TOMORROW
With the relentless pace of global negative financial news of recent weeks, and it's effects being felt hard in a sharply lower technology sector, it's easy to forget how cool technology can be in the long-term. That thought came to mind this morning, when I read this piece titled "Lightbulbs could replace WiFi hotspots"...here're the highlights*:
"Boston University's College of Engineering is launching a program, under a National Science Foundation grant, to develop the next generation of wireless communications technology based on visible light instead of radio waves.
Researchers expect to piggyback data communications capabilities on low-power light emitting diodes, or LEDs, to create "Smart Lighting" that would be faster and more secure than current network technology.
This initiative aims to develop an optical communication technology that would make an LED light the equivalent of a Wi-Fi access point."
"...A wireless device within sight of an enabled LED could send and receive data though the air - initially at speeds in the 1 to 10 megabit per second range - with each LED serving as an access point to the network.
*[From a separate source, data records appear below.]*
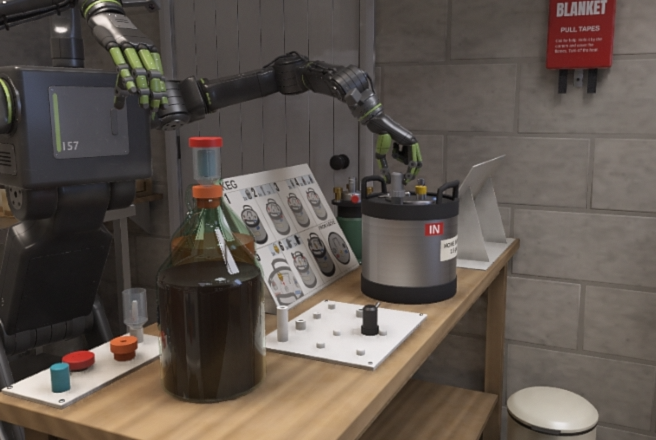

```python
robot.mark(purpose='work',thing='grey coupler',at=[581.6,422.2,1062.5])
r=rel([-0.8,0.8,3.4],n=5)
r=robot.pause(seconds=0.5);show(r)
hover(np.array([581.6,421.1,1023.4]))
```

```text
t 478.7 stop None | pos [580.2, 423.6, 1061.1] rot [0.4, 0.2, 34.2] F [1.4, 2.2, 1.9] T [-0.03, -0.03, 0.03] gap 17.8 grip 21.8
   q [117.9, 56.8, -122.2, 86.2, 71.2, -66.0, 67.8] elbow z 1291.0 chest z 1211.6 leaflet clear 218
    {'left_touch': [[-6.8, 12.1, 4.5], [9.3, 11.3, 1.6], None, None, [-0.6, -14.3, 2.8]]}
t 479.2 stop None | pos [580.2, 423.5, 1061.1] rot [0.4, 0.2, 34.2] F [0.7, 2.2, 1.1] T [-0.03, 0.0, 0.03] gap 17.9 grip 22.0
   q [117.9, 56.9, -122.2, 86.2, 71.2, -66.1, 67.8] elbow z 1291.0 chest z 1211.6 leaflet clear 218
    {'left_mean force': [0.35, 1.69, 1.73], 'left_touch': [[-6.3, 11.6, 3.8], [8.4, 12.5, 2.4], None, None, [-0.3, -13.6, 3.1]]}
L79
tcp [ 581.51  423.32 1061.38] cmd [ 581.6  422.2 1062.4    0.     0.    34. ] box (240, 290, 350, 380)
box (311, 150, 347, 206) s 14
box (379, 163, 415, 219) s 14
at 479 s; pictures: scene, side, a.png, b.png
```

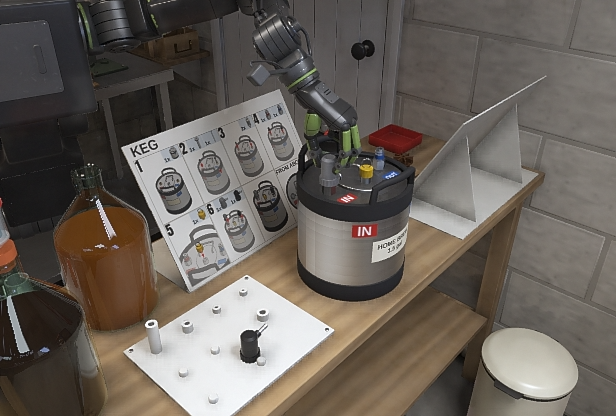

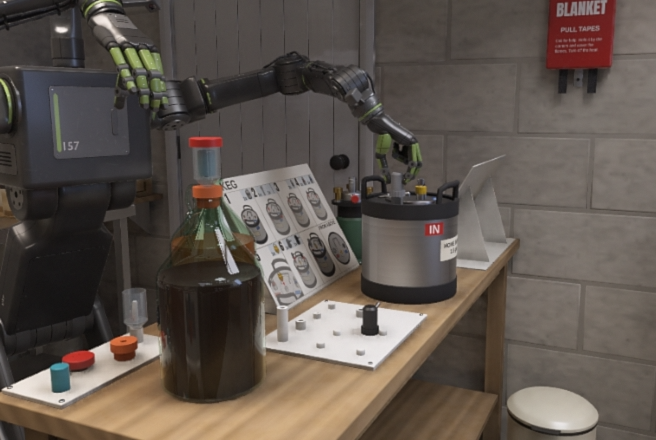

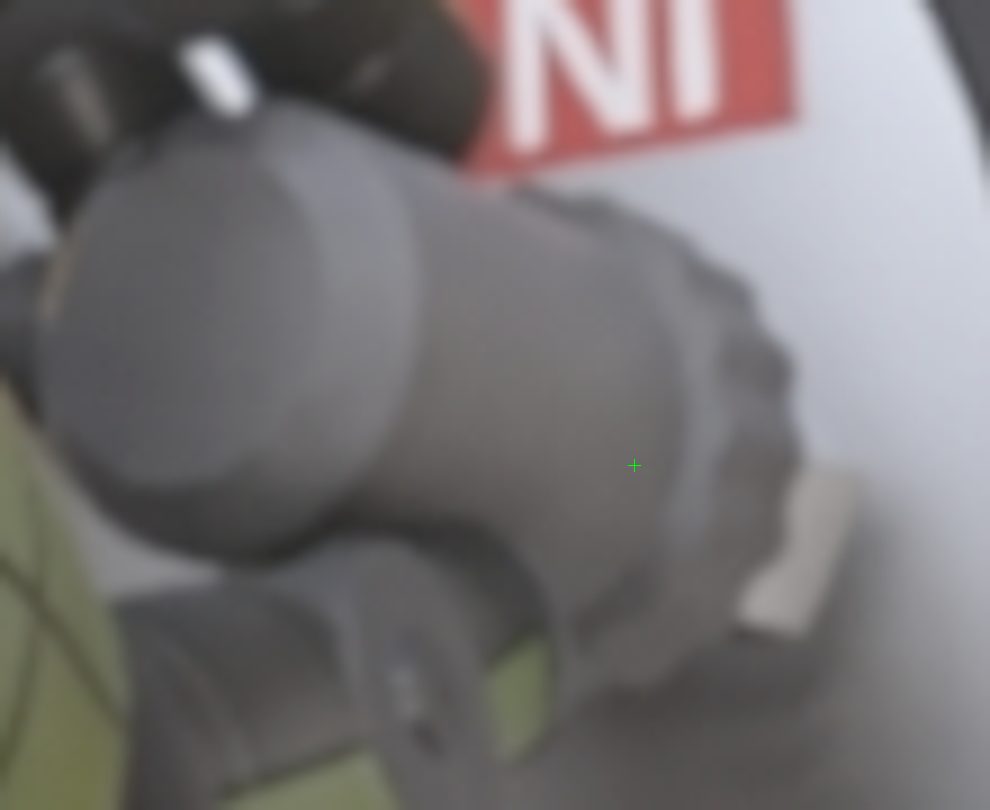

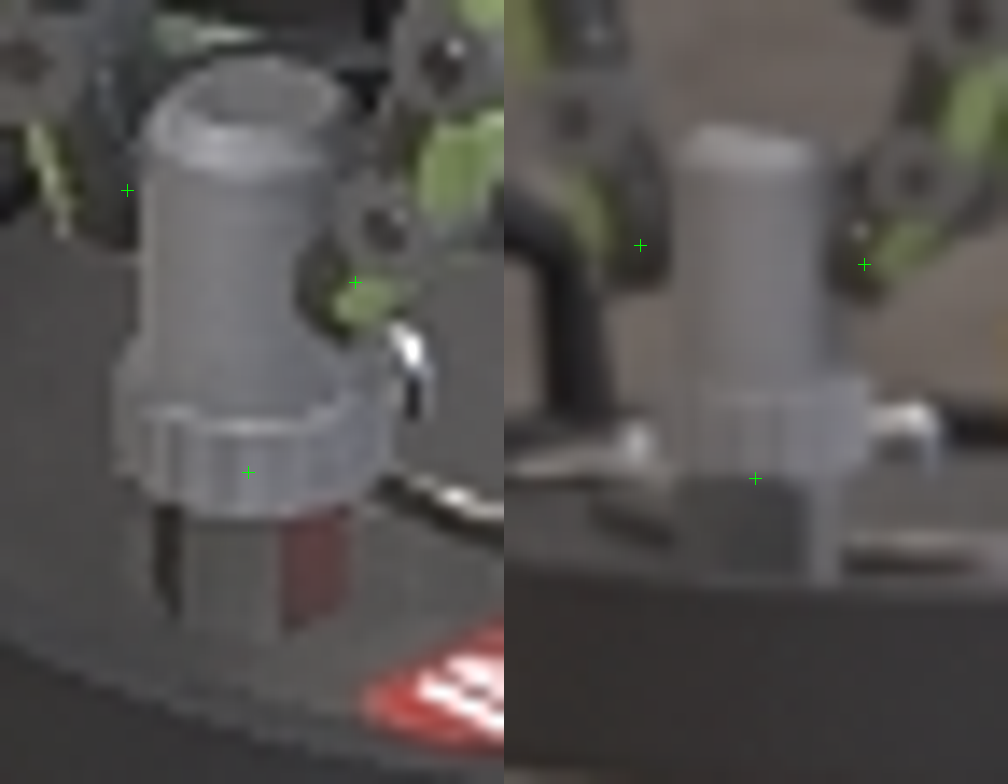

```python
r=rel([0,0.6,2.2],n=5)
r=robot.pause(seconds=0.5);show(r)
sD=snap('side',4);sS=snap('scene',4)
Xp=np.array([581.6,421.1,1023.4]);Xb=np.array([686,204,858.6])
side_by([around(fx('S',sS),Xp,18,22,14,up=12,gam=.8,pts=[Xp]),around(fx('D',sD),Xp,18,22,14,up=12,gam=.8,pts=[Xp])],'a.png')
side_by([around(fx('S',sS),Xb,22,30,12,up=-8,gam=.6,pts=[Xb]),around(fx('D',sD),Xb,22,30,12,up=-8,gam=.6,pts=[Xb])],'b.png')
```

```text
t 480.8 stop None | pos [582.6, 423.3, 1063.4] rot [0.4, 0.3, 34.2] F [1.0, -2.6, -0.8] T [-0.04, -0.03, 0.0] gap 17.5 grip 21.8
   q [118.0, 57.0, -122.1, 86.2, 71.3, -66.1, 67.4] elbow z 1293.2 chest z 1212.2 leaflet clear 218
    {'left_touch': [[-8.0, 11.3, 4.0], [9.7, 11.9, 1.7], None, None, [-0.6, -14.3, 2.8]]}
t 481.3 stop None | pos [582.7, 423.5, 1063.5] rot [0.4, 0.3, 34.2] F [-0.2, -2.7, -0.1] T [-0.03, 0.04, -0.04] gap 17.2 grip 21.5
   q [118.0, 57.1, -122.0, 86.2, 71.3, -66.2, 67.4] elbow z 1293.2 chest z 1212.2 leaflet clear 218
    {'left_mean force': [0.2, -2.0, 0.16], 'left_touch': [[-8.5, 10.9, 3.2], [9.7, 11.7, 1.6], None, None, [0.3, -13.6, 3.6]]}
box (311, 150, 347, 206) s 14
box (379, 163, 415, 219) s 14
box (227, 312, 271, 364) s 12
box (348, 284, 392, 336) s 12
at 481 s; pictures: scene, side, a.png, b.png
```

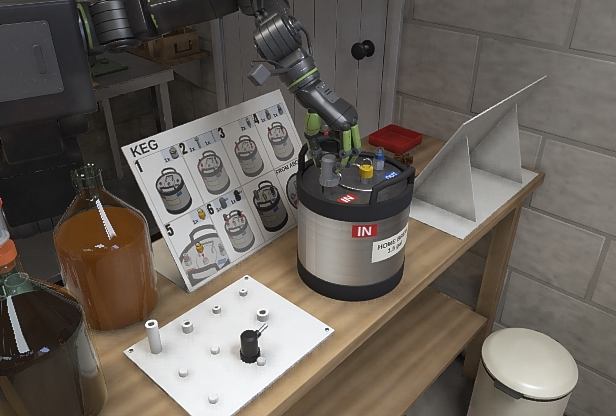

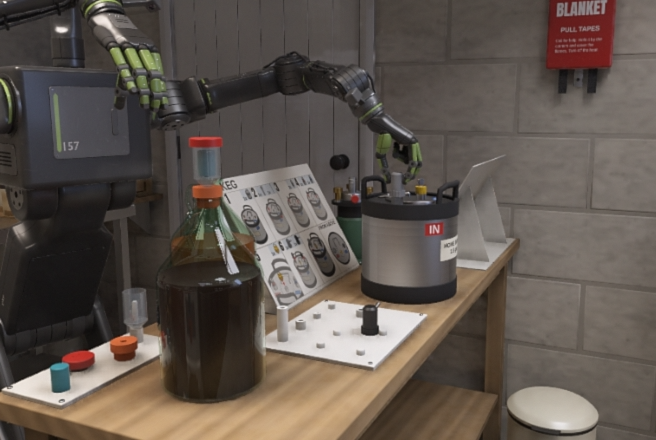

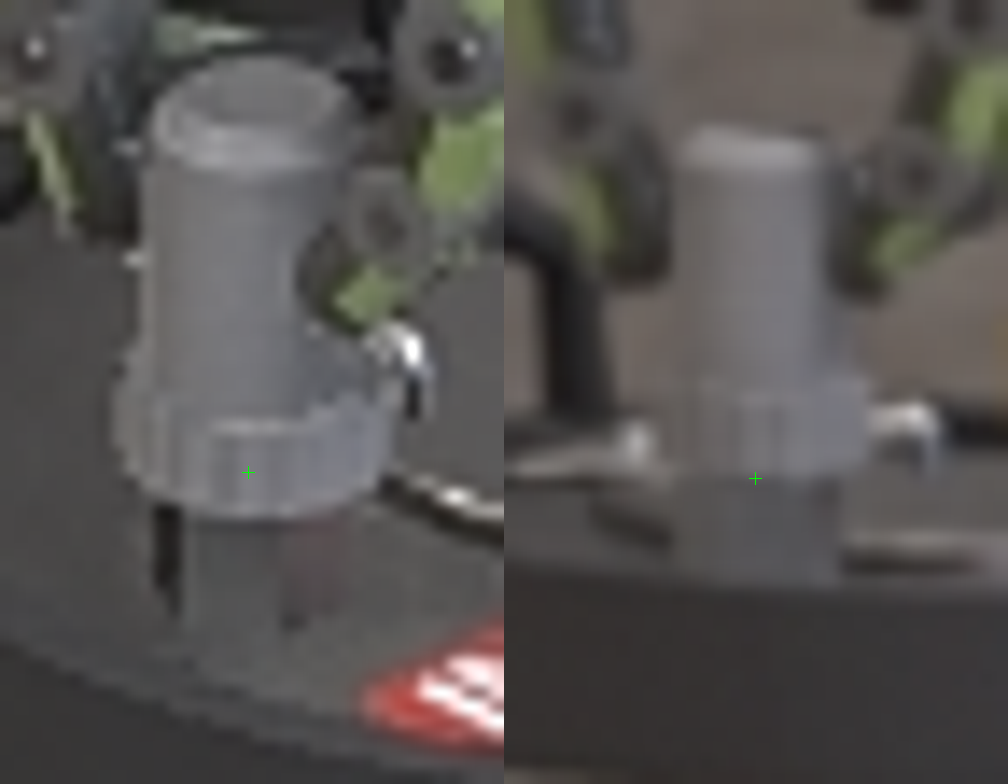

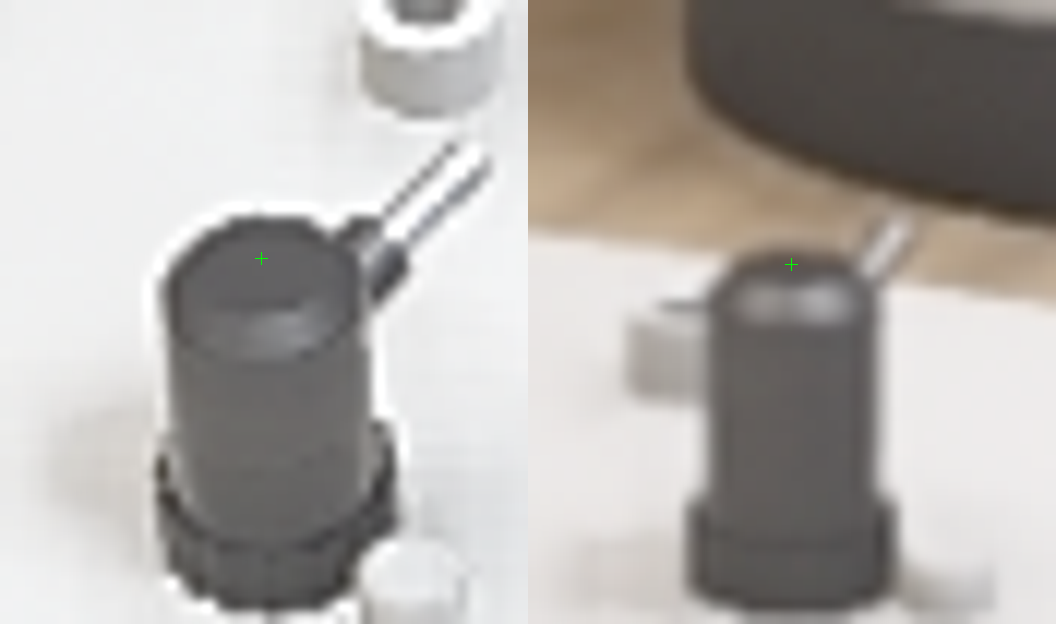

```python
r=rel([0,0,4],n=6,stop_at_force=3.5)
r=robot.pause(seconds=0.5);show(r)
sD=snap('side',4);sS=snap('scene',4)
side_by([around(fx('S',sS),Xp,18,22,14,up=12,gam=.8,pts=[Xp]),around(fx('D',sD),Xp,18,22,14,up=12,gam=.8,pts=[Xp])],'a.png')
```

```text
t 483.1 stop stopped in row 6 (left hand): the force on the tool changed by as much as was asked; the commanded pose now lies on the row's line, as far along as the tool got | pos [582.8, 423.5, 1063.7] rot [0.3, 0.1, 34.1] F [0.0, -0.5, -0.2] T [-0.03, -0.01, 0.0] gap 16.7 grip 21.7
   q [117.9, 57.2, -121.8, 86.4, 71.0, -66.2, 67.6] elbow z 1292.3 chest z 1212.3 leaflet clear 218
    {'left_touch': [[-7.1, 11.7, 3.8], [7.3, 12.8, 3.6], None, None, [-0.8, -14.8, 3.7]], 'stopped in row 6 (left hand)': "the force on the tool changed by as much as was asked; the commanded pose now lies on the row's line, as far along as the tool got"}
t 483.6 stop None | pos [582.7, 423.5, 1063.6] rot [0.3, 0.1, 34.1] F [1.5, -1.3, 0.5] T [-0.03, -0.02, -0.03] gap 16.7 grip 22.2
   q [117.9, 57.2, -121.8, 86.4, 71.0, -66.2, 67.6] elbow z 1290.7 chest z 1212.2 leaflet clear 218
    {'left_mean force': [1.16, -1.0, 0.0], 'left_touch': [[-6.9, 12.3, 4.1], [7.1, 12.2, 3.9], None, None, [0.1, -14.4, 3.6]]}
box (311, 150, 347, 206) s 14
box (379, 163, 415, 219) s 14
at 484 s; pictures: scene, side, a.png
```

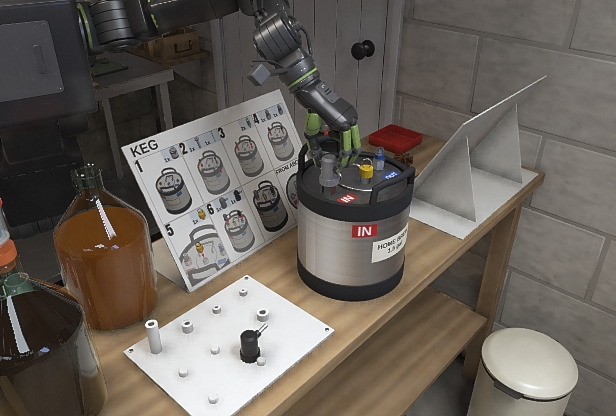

Such a network would have the potential to offer users greater bandwidth than current RF technology."
Such a development could have lots of unexpected applications both indoors and out. The article goes into how these might evolve.
Another piece on the same topic provides more details on the folks working in this area:
"This initiative, known as the Smart Lighting Engineering Research Center (http://smartlighting.bu.edu), is part of an $18.5 million, multi-year NSF program awarded to Boston University, Rensselaer Polytechnic Institute and the University of New Mexico to develop the optical communication technology that would make an LED light the equivalent of a WiFi access point."
Obviously, this stuff is still in the labs, and a long way from commercial products. But it's nice to be reminded that technology can do better things for us over the longer-term, for less money and resources.
* image unrelated to referenced article.